Я закатываю глаза, но он идет вперед, даже не взглянув на меня.

– Видишь портрет? – Он указывает на картину, которую я чуть не сшибла, – женщина с мрачной физиономией. – Написан карликом. Приходилось целыми часами стоять на стремянке, чтобы доставать до мольберта. Картины, написанные карликами, стоят втрое против картин, написанных людьми обычного размера.

Я чувствую, как мои губы начинают невольно расползаться в улыбке.

– А эти вот, – Джордж указывает на медные подсвечники, закрепленные на стенных панелях темного дерева, каждый в форме цветка ириса, – ковал кузнец, у которого ни рук, ни ног, одно туловище. Можешь себе представить? Он все это выковал лишь зубами и языком. Исключительные вещи! Попробуй-ка такое оценить.

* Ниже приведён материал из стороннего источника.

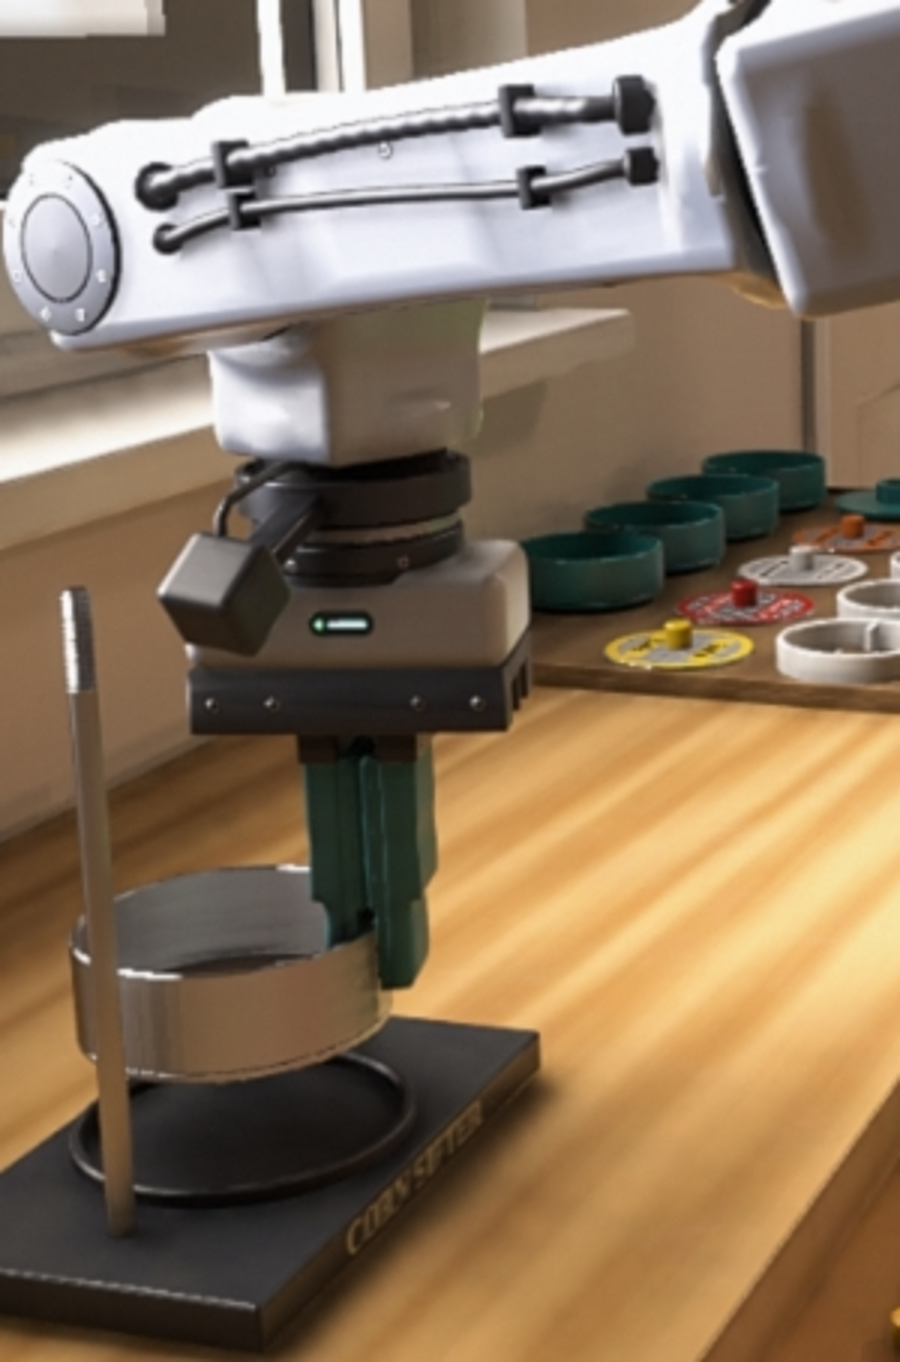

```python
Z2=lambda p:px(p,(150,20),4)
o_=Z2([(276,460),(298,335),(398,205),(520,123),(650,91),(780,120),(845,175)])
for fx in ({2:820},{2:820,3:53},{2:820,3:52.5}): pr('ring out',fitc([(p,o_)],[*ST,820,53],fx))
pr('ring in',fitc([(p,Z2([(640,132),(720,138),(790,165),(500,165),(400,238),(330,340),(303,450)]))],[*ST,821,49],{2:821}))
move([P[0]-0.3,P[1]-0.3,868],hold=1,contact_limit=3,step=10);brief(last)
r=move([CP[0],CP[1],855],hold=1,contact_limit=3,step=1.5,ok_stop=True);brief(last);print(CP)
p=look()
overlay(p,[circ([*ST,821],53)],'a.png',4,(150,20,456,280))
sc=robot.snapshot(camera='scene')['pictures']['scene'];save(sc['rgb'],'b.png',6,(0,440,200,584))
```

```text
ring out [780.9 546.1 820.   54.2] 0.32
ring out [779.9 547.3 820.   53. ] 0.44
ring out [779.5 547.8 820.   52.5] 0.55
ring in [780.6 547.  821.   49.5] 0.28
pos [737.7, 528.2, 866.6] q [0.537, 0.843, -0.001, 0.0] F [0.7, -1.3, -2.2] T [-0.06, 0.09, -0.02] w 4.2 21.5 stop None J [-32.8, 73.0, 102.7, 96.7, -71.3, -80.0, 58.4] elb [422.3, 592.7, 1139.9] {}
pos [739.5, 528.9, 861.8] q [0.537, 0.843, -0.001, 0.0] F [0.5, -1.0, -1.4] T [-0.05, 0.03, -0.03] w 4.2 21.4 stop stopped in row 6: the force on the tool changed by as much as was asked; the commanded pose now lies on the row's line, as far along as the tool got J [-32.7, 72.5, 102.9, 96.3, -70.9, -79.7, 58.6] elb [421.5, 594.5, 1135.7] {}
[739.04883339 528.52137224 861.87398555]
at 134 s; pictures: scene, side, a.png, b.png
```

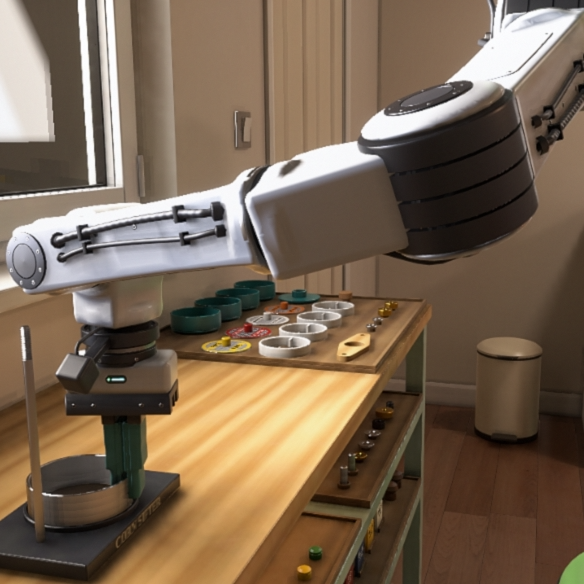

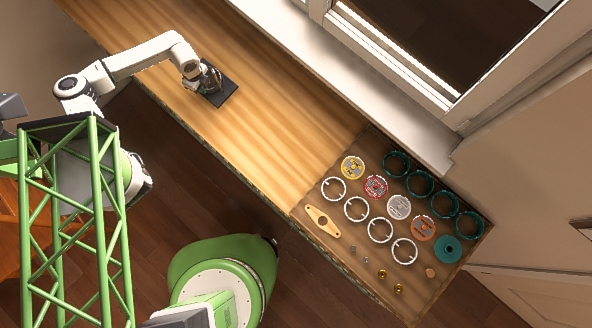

Я смеюсь – не могу удержаться. Джордж кладет ладонь мне на руку и ведет по коридору. Где-то в середине его рассказа о глухом мастере, вырезающем лютни, я замечаю, что мы уже спустились, стоим посередине огромной прихожей. Прямо передо мной – деревянные двустворчатые двери, по краям их большие окна со средником, и в каждое инкрустирована эмблема из цветного стекла: солнце, обрамленное квадратом, затем треугольник, затем еще круг, который на самом деле – змея, глотающая собственный хвост. Эмблема реформистов.

На самом деле это алхимический глиф: набор символов, у каждого из которых свое значение. Солнце – свет, просвещение, заря новой жизни. Квадрат – физический мир. Треугольник – символ огня, катализатора перемен. Змея же – Уроборос – означает единство.

Объединенные в одно целое, эти символы порождают новый – символ сотворения философского камня, субстанции, превращающей обычные металлы в золото. Этого не реформисты пытаются достигнуть, а алхимики, но конечная цель одна и та же: перемена. Они хотят добиться в Энглии перемен: в политике, в умонастроении, в точке зрения на магию.

Это очень похоже на идею о превращении металлов в золото. Главным образом – своей невозможностью.

– Он лютни не слышит, так что ты ни в жизнь не догадаешься, как он ее настраивает, – продолжает Джордж. – Берет за гриф и вставляет его себе в… в чем дело?

Я смотрю поверх его плеча и вижу, что они уже сидят за огромным обеденным столом. Не различаю, кто именно, не могу понять, сколько их. Едва-едва осознаю их присутствие. Потому что то, что здесь происходит, в этой комнате, эта магия… нет.

Делаю шаг назад, еще один. Сердце набирает скорость, живот стягивает судорога – как перед охотой. Только здесь охоты не будет – если я себя не выдам. Я даже сбежать не могу, хотя и очень хочется. Хочется куда-нибудь подальше, подальше отсюда.

Там, где должен быть потолок, нет ничего. Широкий кусок неба, и вся Вселенная клубится надо мной в темноте.